Cannabis Business Licenses & Secession Planning

Generally, upon the death of a person in the United States, that person is free to leave just about anything they want to their heirs through a will or use any property owned to create a trust – ranging from intellectual property to real estate, and including practically anything of great, little, or merely sentimental value.

However, that is not necessarily true with respect to a marijuana business license. As it turns out, most states limit what you can do with your license once it has been granted to you, including limiting your ability to transfer it or, in this case, leave it to your heirs after your death.

In Oregon, for example, it is impossible to pass a marijuana business license from one person or entity to another by a will. Oregon law provides that a marijuana business license is considered a privilege that is attached to a particular person, expires upon death of the licensee, and does not descend either by will or intestacy – no matter what.

Washington State, on the other hand, is a little more lenient. If a marijuana licensee dies or is incapacitated, that person’s appointed guardian or the executor of the deceased’s estate must notify the Washington State Liquor and Cannabis Board (WSLCB). The WSLCB must then provide written approval before the surviving heir can continue operating under that license. The WSLCB’s policy is to provide this permission so long as two conditions are met: (i) the individual resuming business under the license is a resident of Washington State, and (ii) the individual resuming business under the license passes a criminal background check.

If the surviving heir – the person to which you bequeathed the license in your will – is not a Washington resident, does not pass the background check, or fails some other requirement (for example, he or she is still a minor), the license will simply expire (or, “lapse” in legalese). If this occurs, the entire business may be at risk because, without a valid license, the business cannot legally operate. Should the surviving heir operate the business without WSLCB permission, the state regulatory authority can step in and assess monetary fines, close the doors to the business, or even destroy the inventory of an unlicensed business.

That your license will lapse if there is not a qualified successor to inherit it after your death is critical for cannabis business owners to know. Equally as important is to prepare a contingency plan to ensure that if whoever is set to inherent the business license is ineligible to do so, another qualified successor can step into his shoes. We have worked with numerous license holders who believed they would be able to pass their business on to their children through a will or trust, treating the marijuana license as a piece of personal property. However, this is a common misperception and, without specific, advanced preparation, as well as satisfaction of many nuanced state requirements, this bequest will probably not happen and instead the license will expire.

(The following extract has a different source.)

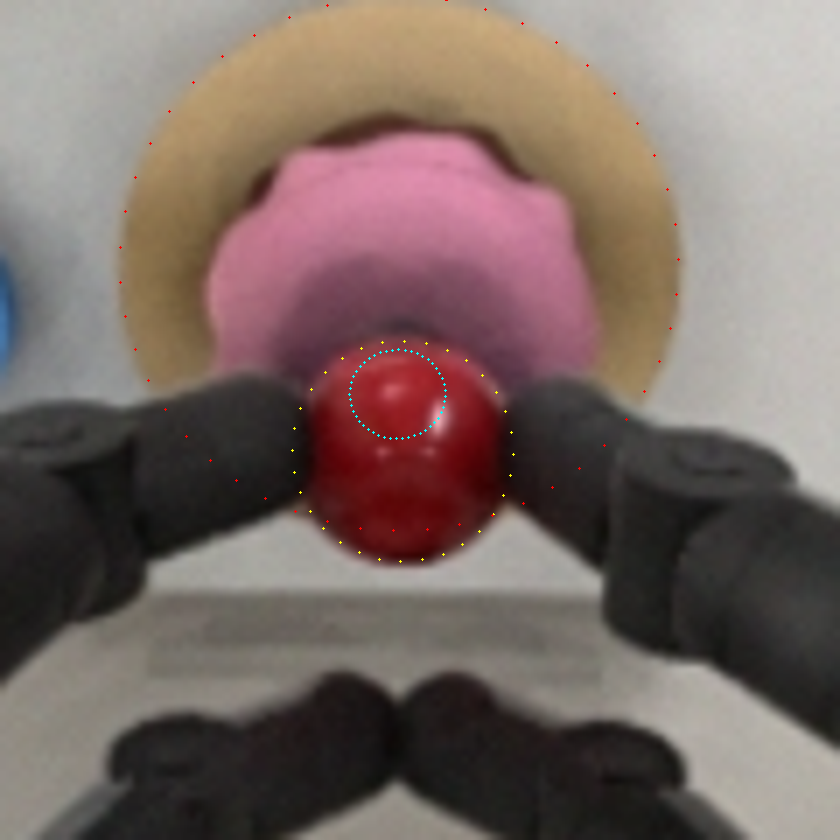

If the license is held by an individual person, or a group of individuals, in a state in which this post-death license devising is permitted, a valid will must be drafted that details the intended bequest. It is advisable to have more than one person in line to receive the bequest in case the intended recipient is deemed an ineligible person by the regulatory authority. Furthermore, if the license is held by a business entity (like an LLC) rather than a natural person, secession plans must exist in the corporate documents of the legal entity to be valid and enforceable.

As always, make sure you are familiar with the laws of your state, and contact an attorney if you have specific questions about secession planning for cannabis business licenses.